‘The Sorcerer’s Companion: A Guide to the Magical World of Harry Potter’ by Allan and Elizabeth Kronzek

Background photo by Eduard Militaru

If you love all things Harry Potter and are especially intrigued by the series’ lore, this book’s for you.

The Sorcerer’s Companion: A Guide to the Magical World of Harry Potter — written by professional magician Allan Zola Kronzek and his daughter Elizabeth Kronzek, a historian with a master’s in Renaissance history from Princeton — is an unofficial compendium of the true history, folklore, and mythology that inspired J.K. Rowling’s mega-popular universe.
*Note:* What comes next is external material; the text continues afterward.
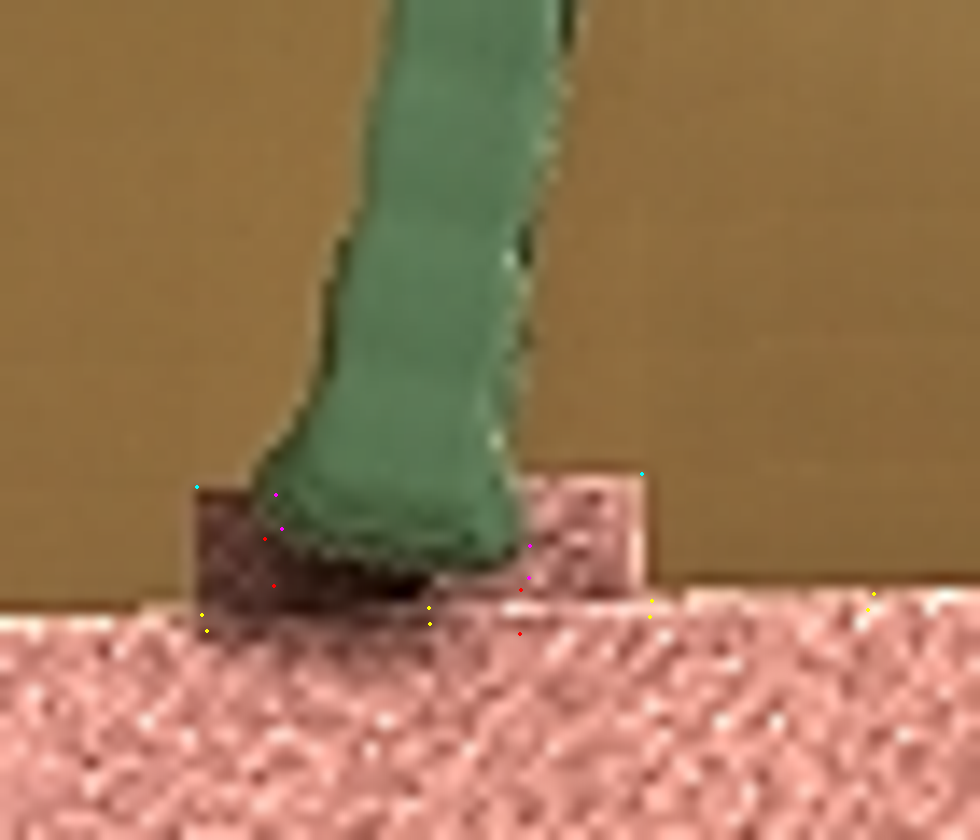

From the book description:

Wands and wizards, boggarts and broomsticks, hippogriffs and herbology, all have astonishing histories rooted in legend, literature, or real-life events dating back hundreds or even thousands of years. Magic wands, like those sold in Rowling’s Diagon Alley, were once fashioned by Druid sorcerers out of their sacred yew trees. Love potions were first concocted in ancient Greece and Egypt. And books of spells and curses were highly popular during the Middle Ages.

…and here’s an excerpt from Amazon’s editorial review:

Harry Potter aficionados: remember when Buckbeak, Hagrid’s pet Hippogriff, was put on trial by the Committee for the Disposal of Dangerous Creatures? This crazy idea was not invented by J.K. Rowling. In fact, from medieval times all the way up to the 19th century, animals and even insects were often charged with crimes, arrested, imprisoned, tried, convicted, and sometimes executed.


From astrology to Grindylow to reading tea leaves to witch persecution, this fascinating volume gets to the bottom of every magical mystery connected with Hogwarts. Readers learn the unusual method by which premodern Europeans protected themselves from the cry of the uprooted Mandrake, involving a loyal dog and a rope. (Professor Sprout’s solution was to have her herbology students wear earmuffs).

Hermione probably knew, when she was hexed by Draco Malfoy so that her teeth suddenly grew past her chin, that hexes originated in Europe. But did she know the connection between hexes and the folk magic of the Pennsylvania Dutch?

Though you shouldn’t go in expecting a real page-turner like Rowling herself might have written, this is a well-researched reference guide that offers a nice introduction to folklore, especially for kids.